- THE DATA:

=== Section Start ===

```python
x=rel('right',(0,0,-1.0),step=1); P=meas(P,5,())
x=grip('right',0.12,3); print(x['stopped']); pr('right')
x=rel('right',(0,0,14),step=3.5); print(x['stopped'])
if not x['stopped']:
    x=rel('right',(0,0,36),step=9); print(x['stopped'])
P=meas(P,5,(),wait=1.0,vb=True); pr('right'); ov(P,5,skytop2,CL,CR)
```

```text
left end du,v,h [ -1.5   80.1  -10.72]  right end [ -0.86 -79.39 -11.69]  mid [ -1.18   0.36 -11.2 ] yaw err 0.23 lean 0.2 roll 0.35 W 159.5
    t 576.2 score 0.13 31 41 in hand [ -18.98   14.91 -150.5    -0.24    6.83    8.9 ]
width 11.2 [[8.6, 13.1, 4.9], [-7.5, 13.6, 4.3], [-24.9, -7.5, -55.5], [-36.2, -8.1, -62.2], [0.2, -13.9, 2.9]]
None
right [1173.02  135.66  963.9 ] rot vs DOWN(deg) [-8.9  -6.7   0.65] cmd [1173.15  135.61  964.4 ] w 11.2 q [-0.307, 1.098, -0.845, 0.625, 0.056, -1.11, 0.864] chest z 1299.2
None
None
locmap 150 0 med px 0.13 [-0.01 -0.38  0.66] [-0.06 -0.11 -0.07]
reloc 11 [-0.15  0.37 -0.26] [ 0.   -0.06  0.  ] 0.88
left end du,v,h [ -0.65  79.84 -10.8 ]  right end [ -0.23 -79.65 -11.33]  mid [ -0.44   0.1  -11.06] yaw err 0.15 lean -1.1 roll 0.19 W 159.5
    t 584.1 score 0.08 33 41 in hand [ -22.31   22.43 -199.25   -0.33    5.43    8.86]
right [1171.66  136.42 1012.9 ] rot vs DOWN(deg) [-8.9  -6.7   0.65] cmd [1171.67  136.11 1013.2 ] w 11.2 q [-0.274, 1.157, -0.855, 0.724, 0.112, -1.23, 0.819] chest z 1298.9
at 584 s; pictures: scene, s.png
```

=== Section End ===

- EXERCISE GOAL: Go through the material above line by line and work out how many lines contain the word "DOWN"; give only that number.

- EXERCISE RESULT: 2